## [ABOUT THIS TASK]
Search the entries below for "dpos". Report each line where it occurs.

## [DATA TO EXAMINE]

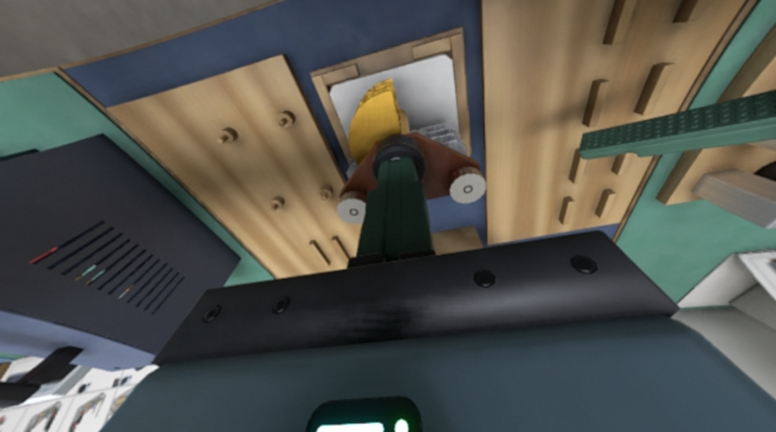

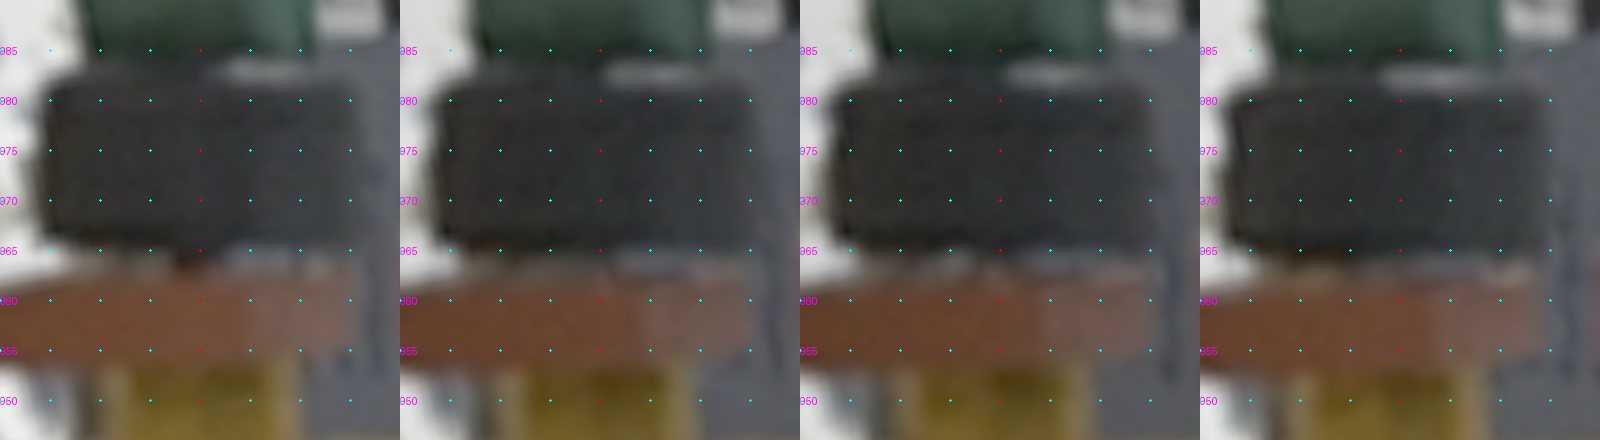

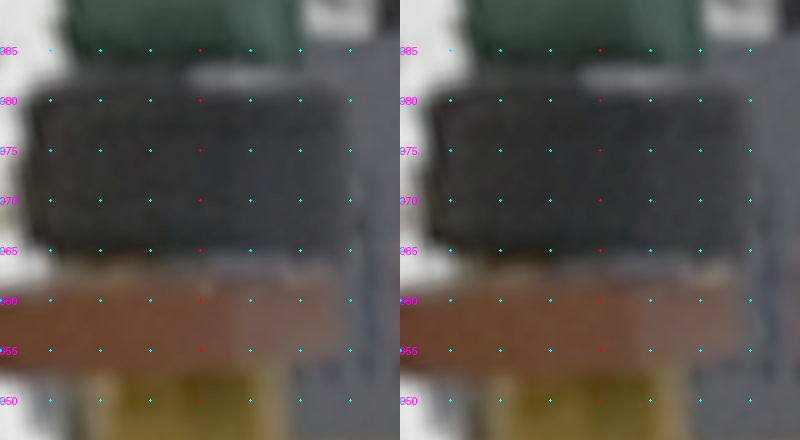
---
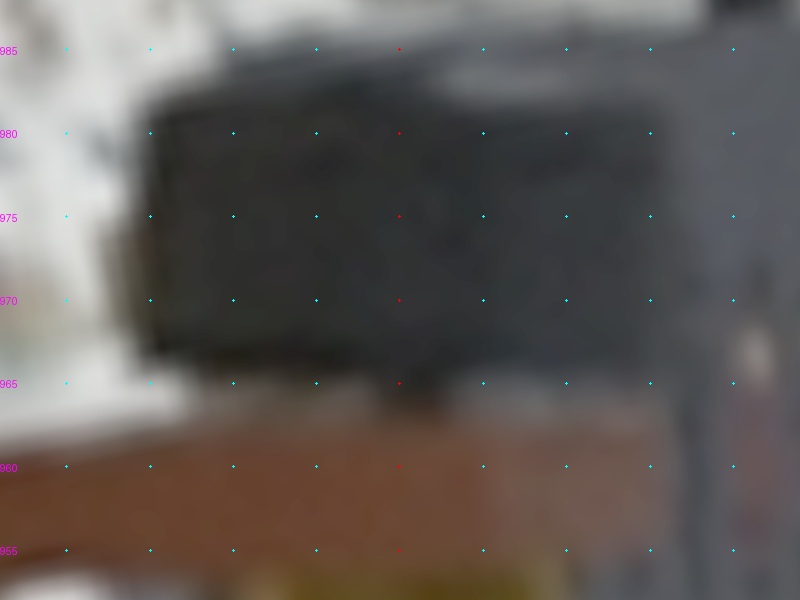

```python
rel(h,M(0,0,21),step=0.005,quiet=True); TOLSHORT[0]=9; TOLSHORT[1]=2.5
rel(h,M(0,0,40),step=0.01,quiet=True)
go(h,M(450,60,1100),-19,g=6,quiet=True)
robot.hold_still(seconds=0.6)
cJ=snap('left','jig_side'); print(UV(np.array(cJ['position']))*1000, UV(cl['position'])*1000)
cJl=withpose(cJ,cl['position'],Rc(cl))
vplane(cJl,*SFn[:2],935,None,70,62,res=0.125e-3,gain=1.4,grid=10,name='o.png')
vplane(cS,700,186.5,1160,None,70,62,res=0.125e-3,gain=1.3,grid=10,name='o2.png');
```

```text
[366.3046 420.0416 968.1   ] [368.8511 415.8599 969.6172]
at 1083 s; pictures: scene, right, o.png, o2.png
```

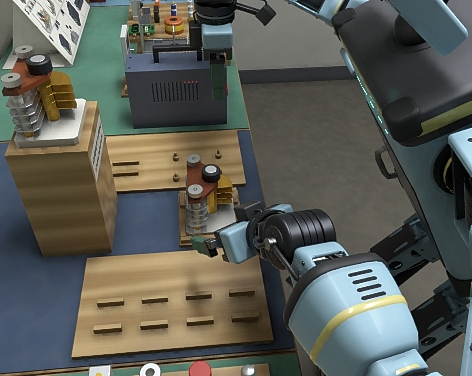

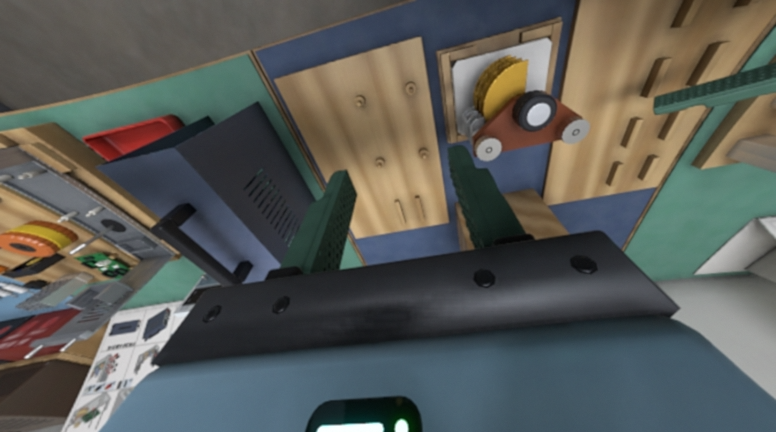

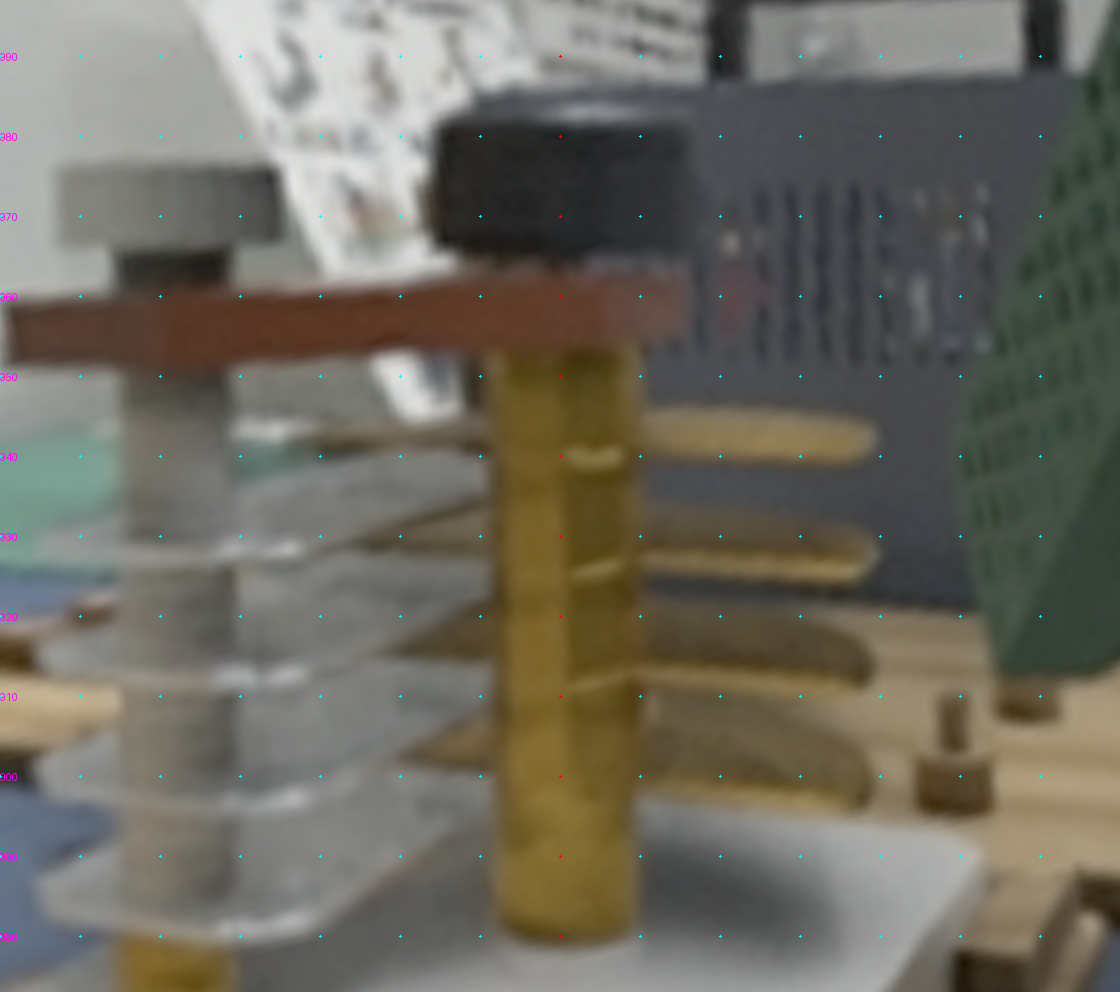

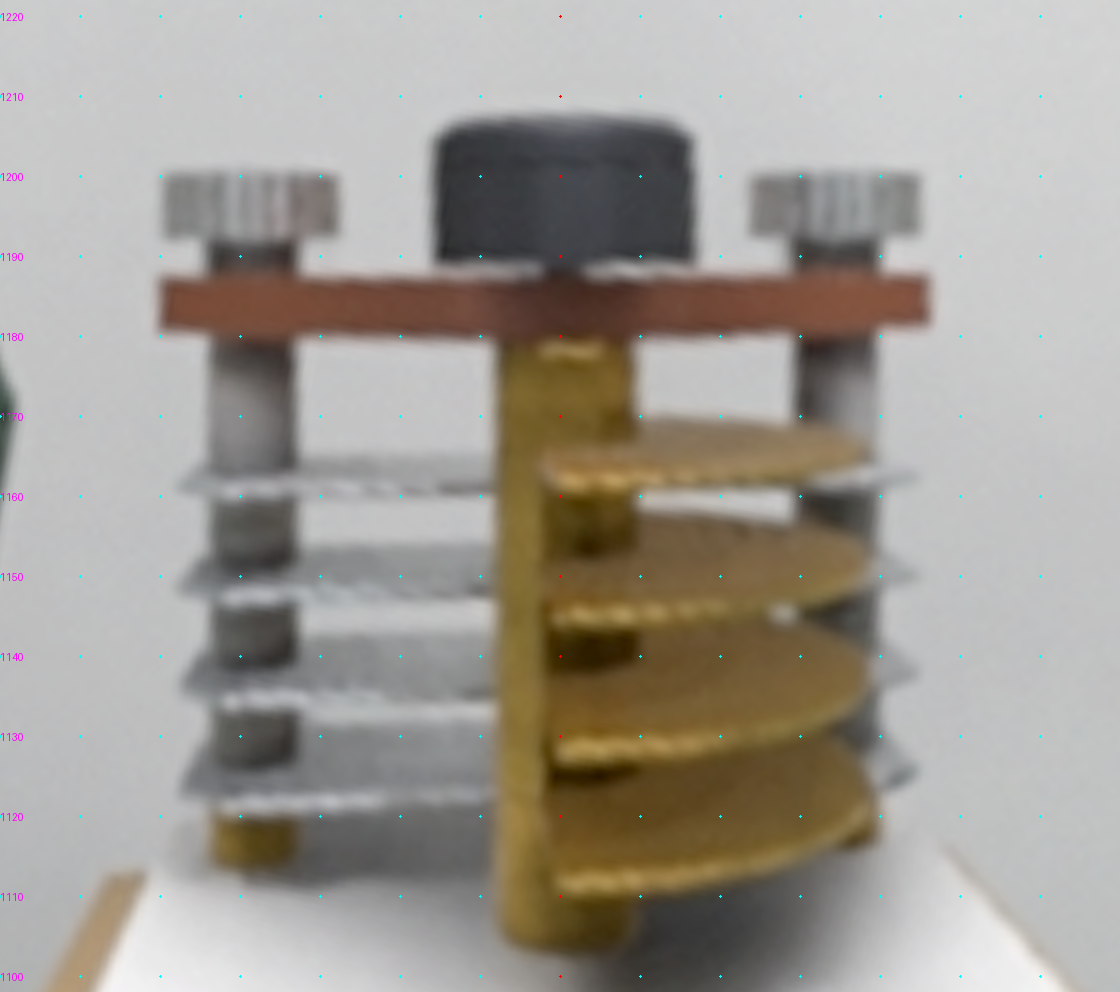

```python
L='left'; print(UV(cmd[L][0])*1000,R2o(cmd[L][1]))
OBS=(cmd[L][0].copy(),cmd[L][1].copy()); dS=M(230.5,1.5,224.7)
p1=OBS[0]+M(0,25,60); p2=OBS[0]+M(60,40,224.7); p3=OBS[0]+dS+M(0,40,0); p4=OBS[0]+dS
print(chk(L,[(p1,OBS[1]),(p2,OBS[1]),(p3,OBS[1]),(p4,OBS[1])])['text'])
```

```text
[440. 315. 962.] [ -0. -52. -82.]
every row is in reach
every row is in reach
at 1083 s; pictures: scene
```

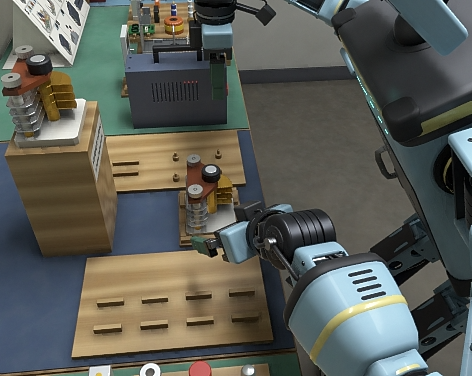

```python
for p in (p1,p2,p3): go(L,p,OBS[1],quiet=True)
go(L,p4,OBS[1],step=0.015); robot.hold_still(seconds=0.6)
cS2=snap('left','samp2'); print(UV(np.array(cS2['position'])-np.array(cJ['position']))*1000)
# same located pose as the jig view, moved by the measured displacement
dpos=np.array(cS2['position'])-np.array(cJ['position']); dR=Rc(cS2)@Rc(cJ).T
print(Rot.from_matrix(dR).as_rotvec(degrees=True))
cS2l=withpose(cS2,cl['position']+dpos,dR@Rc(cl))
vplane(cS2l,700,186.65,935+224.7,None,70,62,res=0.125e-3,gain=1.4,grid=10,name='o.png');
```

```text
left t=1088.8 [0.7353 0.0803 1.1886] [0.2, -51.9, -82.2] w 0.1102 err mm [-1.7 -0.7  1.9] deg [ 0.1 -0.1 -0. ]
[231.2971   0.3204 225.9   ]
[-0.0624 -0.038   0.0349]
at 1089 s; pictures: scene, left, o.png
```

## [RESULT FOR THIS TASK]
dpos=np.array(cS2['position'])-np.array(cJ['position']); dR=Rc(cS2)@Rc(cJ).T
cS2l=withpose(cS2,cl['position']+dpos,dR@Rc(cl))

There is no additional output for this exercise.